By the late 1950s, scientists realize that many metal alloys will become superconductors if cooled to extremely low temperatures — but why that happens remains a mystery. In 1957, however, three American physicists — John Bardeen, Leon Cooper and John Robert Schrieffer — offer the first accepted explanation of the phenomenon, dubbed the BCS theory (from the first letter of each man's last name). They win a Nobel Prize in 1972 for their work.
(The BCS theory is now considered insufficient to fully explain superconductivity.)
Scientists at Westinghouse make the first commercial superconducting wire, an alloy of niobium and titanium.
A graduate student at Cambridge University, Brian D. Josephson, predicts that current will flow between two superconductors even when they are separated by a non-superconductor (or insulator). The phenomenon, now called the Josephson effect, has been successfully used in quantum-mechanical circuitry. He wins the 1973 Nobel Prize in Physics for his discovery.
Two Swiss scientists working for IBM — Alex Müller and Georg Bednorz — make a startling breakthrough when they create a copper-oxide, or cuprate, superconductor.

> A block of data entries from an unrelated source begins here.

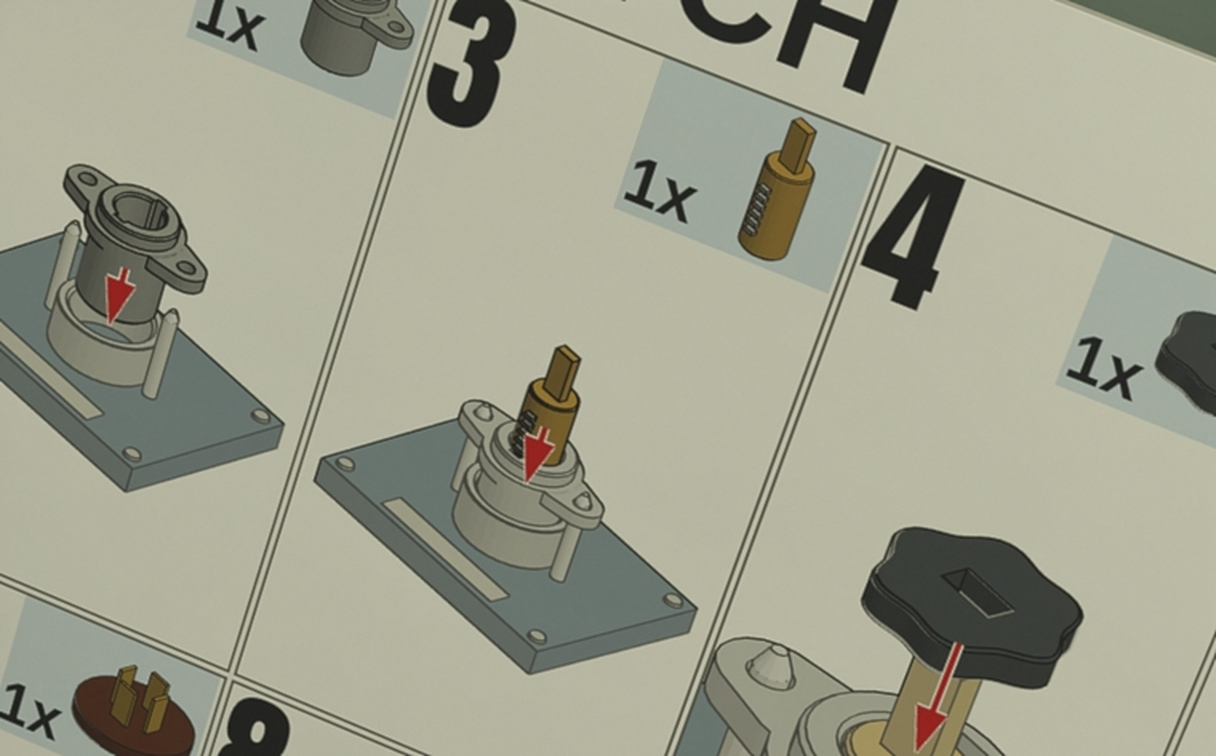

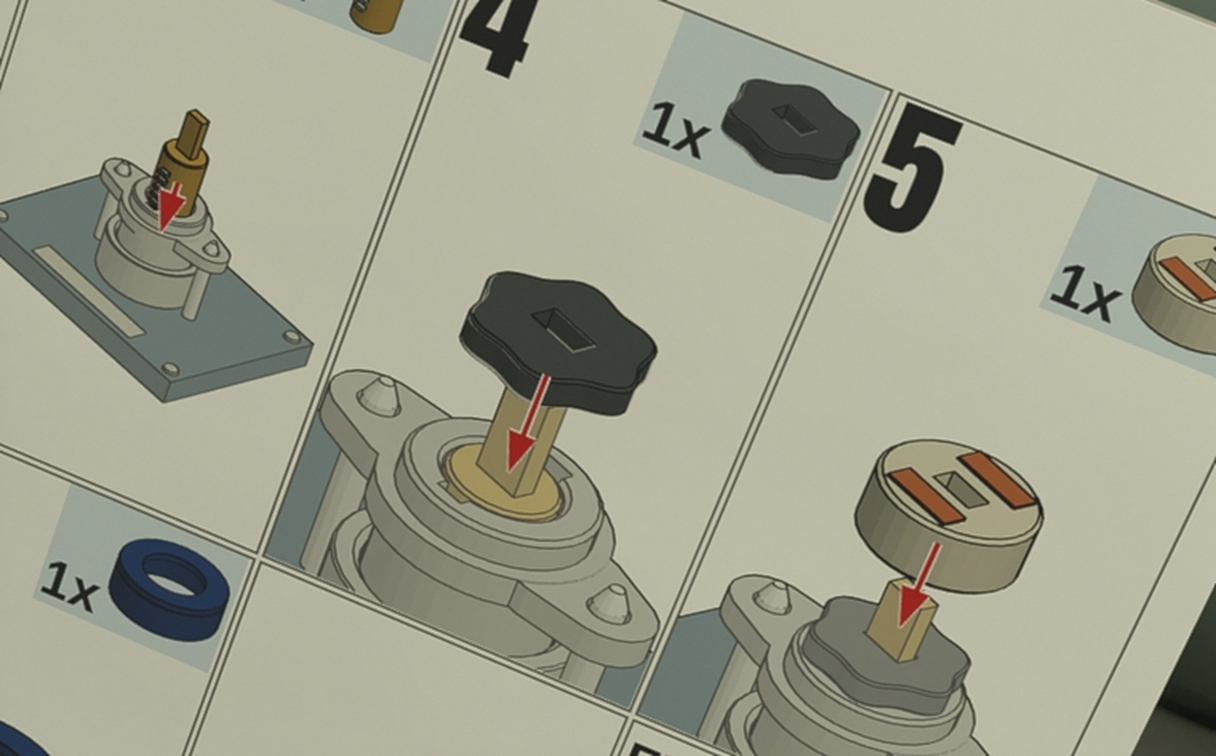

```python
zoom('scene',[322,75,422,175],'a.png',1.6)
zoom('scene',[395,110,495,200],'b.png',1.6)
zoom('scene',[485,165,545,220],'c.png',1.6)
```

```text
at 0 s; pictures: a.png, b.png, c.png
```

They concoct a brittle ceramic compound — from lanthanum, barium, copper and oxygen — that smashes a long-standing temperature barrier by superconducting at the highest then-known temperature of 35 K, or minus 397 degrees F. This copper oxide becomes the first so-called "high-temperature" superconductor. It's a puzzling discovery because ceramics don't normally conduct electricity; they're insulators.
Both of the IBM researchers win the Nobel Prize for their work in 1987.
Researchers at the University of Alabama-Huntsville and at the University of Houston tweak the 1986 formula and discover the first material to superconduct at a temperature "warm" enough to use liquid nitrogen (92 K, or minus 294 degrees F) rather than liquid helium. The scientists substitute yttrium for lanthanum and create what's called YBCO (yttrium barium copper oxide).
The importance of this discovery is that YBCO (pronounced "IB-co") can be cooled using liquid nitrogen, a much cheaper refrigerant. In the wake of YBCO's discovery, many new high-temperature superconductors are created.
Japanese scientist Hideo Hosono and coworkers at the Tokyo Institute of Technology discover a new class of materials known as iron-based or pnictide (pronounced NICK- tide) superconductors.
Hosono creates an iron-arsenic mix that superconducts at 26 K or minus 412 degrees F. In the wake of his discovery, scientists quickly uncover compounds that work at 55 K, or minus 361 degrees F.
Most importantly, Hosono's discovery means researchers now have two high-temperature superconductors to work with and compare: the cuprates and the pnictides.
Today, some scientists maintain that there is one common factor underlying all high-temperature superconductivity, while others contend that there's probably more than one way to superconduct at high temperatures.
Only time, and more laboratory investigations, will tell.